What Does DirectCompute Really Mean For Gamers?
We've been bugging AMD for years now, literally, to show us what GPU-accelerated software can do. Finally, the company is ready to put us in touch with ISVs in nine different segments to demonstrate how its hardware can benefit optimized applications.
DirectCompute Helps Enable Ambient Occlusion
The GPU’s ability to execute massively parallelized workloads has been amply discussed on Tom’s Hardware. CPUs and GPUs are simply suited to different types of applications as a result of their respective architectures. When you apply an effect to an image, for instance, that operation must be repeated to many thousands of pixel elements simultaneously. If you have a quad-core host processor and a graphics engine with 2000 ALUs, are there any guesses as to which approach has more potential to make efficient use of available compute resources?
In theory, this approach to processing can yield a significant bandwidth increase, since you're going to GDDR5 at up to 4 GT/s rather than system memory at 1600 MT/s or so, along with a massive boost to compute performance and performance per watt when the right algorithms are used. Also consider that, while the CPU remains superior to the GPU in many tasks, the resources and latencies required to communicate between both chips may incur more of a penalty than simply running some tasks entirely in the GPU.
Making use of this additional GPU potential requires additional software work. There are several ways to exploit the hardware's capabilities, and DirectCompute, part of DirectX, is Microsoft’s API that sits between the GPU and applications. In the past, we've covered how early efforts to leverage the general-purpose compute capabilities of the GPU benefited academic and vertical markets like research (think SETI@Home and Folding@Home), scientific modeling, and exploration. From here, GPGPU began to filter down into the consumer market, but only in a very few niches, especially video processing and transcoding. Now, we’re seeing DirectCompute and OpenCL fulfill additional roles. Game developers are starting to implement DirectCompute-based methods for improving rendering, AI, occlusion, lighting, and physics.
Using DirectCompute For Ambient Occlusion
One of the most popular uses of DirectCompute in gaming is ambient occlusion, a shading technology (originally developed by Industrial Light and Magic over a decade ago) that seeks to emulate how light interacts with surfaces and textures. Rays emanate from every surface, and those that reach the background contribute to the brightness of the surface, while a ray that strikes another object offers no illumination, having been absorbed. Thus objects surrounded by other objects are dark, and those with no nearby obstructions are brighter.

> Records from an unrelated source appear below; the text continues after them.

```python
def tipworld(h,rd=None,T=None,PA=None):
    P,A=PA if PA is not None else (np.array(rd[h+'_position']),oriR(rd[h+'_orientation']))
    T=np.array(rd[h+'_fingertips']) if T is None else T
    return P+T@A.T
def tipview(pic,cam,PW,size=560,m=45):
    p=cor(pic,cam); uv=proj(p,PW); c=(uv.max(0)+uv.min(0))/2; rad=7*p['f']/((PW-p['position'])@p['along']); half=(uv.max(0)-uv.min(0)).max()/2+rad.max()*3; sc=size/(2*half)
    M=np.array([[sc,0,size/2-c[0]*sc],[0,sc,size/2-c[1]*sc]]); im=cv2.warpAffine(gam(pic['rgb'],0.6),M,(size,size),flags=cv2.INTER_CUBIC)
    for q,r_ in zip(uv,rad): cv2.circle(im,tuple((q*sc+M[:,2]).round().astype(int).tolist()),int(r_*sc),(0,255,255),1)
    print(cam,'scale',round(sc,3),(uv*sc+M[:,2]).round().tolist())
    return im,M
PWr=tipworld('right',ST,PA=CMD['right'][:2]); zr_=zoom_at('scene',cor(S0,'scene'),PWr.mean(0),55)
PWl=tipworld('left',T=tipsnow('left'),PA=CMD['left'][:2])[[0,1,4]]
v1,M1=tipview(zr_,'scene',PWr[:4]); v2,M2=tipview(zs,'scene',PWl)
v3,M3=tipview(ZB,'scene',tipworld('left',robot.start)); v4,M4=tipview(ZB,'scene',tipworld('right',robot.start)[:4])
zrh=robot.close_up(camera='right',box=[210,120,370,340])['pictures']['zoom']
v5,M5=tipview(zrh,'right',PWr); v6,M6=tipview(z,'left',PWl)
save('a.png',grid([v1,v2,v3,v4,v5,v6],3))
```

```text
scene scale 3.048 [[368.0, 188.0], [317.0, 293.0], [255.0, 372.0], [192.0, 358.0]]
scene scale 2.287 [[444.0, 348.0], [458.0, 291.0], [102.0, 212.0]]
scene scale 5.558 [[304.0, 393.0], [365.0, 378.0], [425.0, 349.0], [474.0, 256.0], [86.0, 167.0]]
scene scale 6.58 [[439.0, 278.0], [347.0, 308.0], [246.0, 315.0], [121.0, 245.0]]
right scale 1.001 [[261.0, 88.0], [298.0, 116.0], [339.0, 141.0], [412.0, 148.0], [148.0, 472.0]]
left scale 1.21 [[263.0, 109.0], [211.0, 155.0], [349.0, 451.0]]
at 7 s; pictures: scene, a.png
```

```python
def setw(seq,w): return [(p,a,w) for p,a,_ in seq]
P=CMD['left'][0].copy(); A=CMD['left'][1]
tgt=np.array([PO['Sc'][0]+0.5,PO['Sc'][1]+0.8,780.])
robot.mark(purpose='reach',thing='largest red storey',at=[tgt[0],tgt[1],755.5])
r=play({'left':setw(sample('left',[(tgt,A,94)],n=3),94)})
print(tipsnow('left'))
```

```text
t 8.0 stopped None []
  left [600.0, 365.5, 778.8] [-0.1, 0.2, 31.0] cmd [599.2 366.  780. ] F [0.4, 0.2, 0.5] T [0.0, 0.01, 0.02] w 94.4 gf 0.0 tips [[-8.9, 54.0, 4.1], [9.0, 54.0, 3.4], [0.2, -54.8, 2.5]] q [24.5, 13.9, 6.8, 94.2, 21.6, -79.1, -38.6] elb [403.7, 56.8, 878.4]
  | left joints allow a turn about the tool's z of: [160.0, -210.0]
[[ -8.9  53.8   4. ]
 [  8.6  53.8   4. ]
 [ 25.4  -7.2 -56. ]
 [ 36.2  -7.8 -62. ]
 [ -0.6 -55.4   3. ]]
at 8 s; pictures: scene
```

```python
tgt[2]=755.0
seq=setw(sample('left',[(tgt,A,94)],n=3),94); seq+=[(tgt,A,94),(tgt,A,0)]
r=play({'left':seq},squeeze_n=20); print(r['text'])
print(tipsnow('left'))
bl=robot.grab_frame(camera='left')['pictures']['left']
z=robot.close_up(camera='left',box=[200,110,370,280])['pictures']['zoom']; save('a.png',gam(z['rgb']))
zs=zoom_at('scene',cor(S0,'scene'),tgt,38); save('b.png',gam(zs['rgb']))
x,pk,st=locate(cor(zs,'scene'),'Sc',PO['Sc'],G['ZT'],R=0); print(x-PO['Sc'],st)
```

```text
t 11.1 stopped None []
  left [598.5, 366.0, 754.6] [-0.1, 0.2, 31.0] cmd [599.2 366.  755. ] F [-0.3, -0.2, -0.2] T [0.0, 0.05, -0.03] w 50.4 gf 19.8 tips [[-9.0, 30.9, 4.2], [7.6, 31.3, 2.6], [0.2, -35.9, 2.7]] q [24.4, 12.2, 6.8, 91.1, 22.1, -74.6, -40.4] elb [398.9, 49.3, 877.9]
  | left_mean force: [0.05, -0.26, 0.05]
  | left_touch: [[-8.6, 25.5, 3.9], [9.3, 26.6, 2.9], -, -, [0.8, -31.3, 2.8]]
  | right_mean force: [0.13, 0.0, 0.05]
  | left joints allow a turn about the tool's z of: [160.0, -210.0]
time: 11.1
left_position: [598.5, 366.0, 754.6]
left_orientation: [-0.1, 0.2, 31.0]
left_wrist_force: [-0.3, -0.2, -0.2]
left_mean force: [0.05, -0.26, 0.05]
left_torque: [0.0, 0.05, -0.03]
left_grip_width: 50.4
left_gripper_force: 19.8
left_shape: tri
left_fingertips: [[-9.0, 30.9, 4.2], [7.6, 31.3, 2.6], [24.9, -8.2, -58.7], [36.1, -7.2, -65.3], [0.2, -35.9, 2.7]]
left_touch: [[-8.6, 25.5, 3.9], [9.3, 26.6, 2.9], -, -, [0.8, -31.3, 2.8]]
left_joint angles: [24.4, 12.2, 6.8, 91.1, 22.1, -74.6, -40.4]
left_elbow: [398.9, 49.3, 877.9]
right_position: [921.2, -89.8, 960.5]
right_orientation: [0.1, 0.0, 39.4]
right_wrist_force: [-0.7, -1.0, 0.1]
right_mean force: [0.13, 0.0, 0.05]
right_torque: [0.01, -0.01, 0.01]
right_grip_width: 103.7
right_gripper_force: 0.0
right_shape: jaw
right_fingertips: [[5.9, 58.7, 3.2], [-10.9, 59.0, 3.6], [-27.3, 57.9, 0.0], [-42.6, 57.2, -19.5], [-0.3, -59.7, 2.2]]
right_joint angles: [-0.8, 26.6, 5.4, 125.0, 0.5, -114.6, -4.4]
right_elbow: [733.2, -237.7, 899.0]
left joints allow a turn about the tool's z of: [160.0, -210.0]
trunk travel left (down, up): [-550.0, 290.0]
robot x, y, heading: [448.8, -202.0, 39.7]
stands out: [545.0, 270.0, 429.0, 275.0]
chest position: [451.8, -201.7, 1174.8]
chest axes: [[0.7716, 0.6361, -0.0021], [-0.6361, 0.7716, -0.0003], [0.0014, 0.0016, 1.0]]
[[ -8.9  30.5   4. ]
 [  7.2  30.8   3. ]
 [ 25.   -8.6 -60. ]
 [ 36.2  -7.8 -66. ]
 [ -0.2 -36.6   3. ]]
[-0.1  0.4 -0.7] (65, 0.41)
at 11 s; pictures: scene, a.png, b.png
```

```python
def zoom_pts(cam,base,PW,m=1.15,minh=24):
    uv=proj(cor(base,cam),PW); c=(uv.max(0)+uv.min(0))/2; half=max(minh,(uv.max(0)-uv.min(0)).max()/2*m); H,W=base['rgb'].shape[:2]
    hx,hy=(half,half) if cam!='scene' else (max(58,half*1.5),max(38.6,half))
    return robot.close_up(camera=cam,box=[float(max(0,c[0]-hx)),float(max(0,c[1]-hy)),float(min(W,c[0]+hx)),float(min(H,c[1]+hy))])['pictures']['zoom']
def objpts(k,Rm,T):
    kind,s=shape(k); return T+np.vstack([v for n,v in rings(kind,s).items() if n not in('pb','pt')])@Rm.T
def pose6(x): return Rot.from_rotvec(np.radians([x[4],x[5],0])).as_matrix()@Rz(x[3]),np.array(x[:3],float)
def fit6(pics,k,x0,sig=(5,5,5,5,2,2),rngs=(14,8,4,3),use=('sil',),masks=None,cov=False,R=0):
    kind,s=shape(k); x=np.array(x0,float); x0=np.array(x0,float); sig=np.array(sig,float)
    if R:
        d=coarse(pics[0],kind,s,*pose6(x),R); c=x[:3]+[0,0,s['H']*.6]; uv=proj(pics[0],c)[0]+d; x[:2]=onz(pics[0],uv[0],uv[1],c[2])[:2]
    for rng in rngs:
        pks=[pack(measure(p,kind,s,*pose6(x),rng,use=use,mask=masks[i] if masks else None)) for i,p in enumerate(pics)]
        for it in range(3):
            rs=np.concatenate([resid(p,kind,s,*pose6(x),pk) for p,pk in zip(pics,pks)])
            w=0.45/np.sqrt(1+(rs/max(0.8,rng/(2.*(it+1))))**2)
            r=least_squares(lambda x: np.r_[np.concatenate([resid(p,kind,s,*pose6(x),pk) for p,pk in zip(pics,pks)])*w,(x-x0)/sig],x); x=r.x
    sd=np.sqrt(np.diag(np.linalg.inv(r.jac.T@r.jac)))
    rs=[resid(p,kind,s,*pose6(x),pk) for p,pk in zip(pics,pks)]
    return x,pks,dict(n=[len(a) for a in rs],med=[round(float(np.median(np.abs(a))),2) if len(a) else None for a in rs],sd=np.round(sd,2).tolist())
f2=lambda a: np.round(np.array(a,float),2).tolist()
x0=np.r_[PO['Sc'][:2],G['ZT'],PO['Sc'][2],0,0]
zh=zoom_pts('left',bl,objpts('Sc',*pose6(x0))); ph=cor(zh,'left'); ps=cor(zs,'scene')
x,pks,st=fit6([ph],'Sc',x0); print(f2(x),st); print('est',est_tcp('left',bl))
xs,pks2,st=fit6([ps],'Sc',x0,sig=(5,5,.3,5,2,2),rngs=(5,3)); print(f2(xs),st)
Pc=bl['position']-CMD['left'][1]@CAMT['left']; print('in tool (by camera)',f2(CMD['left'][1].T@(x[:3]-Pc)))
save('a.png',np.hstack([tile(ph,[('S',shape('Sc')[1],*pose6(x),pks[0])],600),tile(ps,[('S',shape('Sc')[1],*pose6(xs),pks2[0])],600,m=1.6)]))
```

If you imagine a corner in a shaded alleyway, the corner will look darker to your eye because less light is able to penetrate into it and bounce out of it. The wall structures inhibit the light in that area apart from any shade from adjacent buildings. Ambient occlusion seeks to account for this sort of “light trapping.” Without it, illumination tends to look flat and artificial.
Gareth Thomas of Codemasters supplied us with the following captures from DiRT 3 to help illustrate. Note in particular the areas around the base of the tires.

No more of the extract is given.